Friday, March 7, 2014

IDS Faces Probe Over ‘Bogus’ Jobs on Jobseekers Website




Iain Duncan Smith's Department of Work and Pensions could be investigated after it emerged that over a third of a million jobs it advertises for job hunters could be bogus or unlawful.

Labour MP Frank Field has asked the National Audit Office to launch a probe into the scale of job fraud on the DWP's Universal Jobmatch site, which all jobseeker's allowance claimants are forced to use to look for work and must apply for a minimum number of jobs each week.
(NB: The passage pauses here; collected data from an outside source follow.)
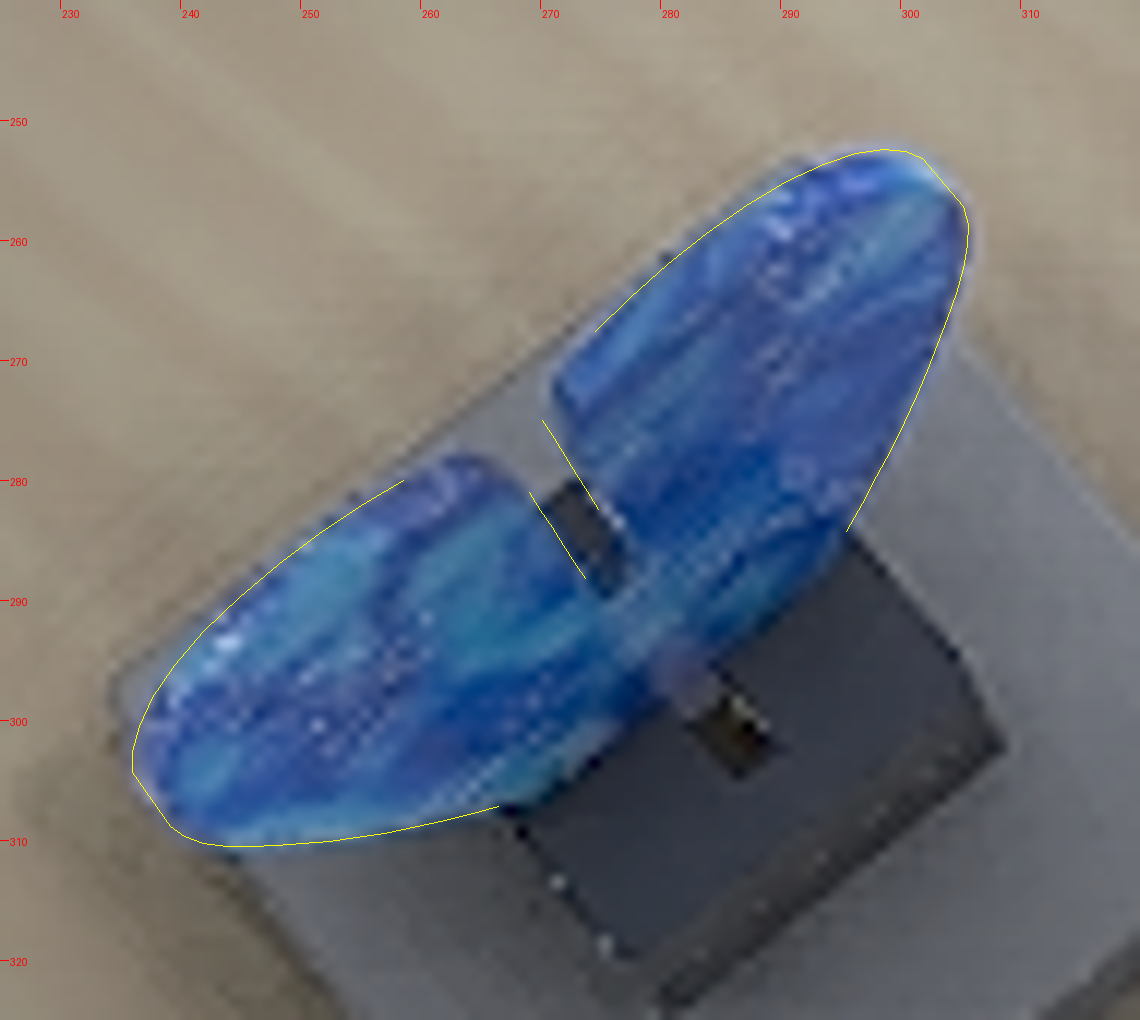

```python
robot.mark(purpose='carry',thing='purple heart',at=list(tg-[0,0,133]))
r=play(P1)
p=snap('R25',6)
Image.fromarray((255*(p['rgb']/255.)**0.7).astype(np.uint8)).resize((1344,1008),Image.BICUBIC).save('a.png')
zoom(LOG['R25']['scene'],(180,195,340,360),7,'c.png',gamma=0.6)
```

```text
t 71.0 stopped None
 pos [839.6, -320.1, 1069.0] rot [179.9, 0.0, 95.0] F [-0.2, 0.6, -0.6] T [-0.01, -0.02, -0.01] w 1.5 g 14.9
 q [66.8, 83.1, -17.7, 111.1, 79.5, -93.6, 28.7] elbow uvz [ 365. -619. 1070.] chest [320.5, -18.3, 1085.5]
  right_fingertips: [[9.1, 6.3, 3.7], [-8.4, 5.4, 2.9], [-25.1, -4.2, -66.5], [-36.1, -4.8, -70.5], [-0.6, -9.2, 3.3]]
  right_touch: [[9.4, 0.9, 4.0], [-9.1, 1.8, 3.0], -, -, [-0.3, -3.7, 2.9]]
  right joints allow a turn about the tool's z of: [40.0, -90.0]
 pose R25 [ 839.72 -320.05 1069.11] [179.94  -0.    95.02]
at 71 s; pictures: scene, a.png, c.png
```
The DWP admitted to Field that 179 employer accounts advertising 352,569 jobs may potentially be in breach of the website's Terms and Conditions. Ministers were recently embarrassed by a a £10-per-hour prostitute job advert popping up in error on the Direct Gov website.

Teresa Pearce, Labour member of Parliament's work and pensions committee, told HuffPostUK: "Jobs are posted on Universal Jobmatch by "employers" but a large number, specifically in sales, are commission only door-to-door catalogue sales - not proper jobs at all. Also, there are some "self-employed" jobs which are clearly bogus employment.

"The worst thing is that if a jobseeker failed to take one of these "jobs" they could have their benefit stopped. Universal Jobmatch is a deeply flawed tool which delivers for neither job seeker nor possible employer."

Field said: “The heart of the government’s welfare reform programme is bedevilled with fraud and, in its current state, it is out of control. Anyone can place an advertisement on the site in the space of five minutes by ticking a few boxes.

"Ministers need to get a grip before more people fall victim to fraudsters preying on them with the helping hand of a major government department.”

The DWP was forced to investigate allegations earlier in February that a Coventry recruiter posted 11,000 fake jobs on the government website, which has itself won an award for being the "worst online recruitment site".

Employment minister Esther McVey admitted in February that the department does not collect data on where the jobseekers who use Universal Jobmatch end up or how many complaints are lodged about the system.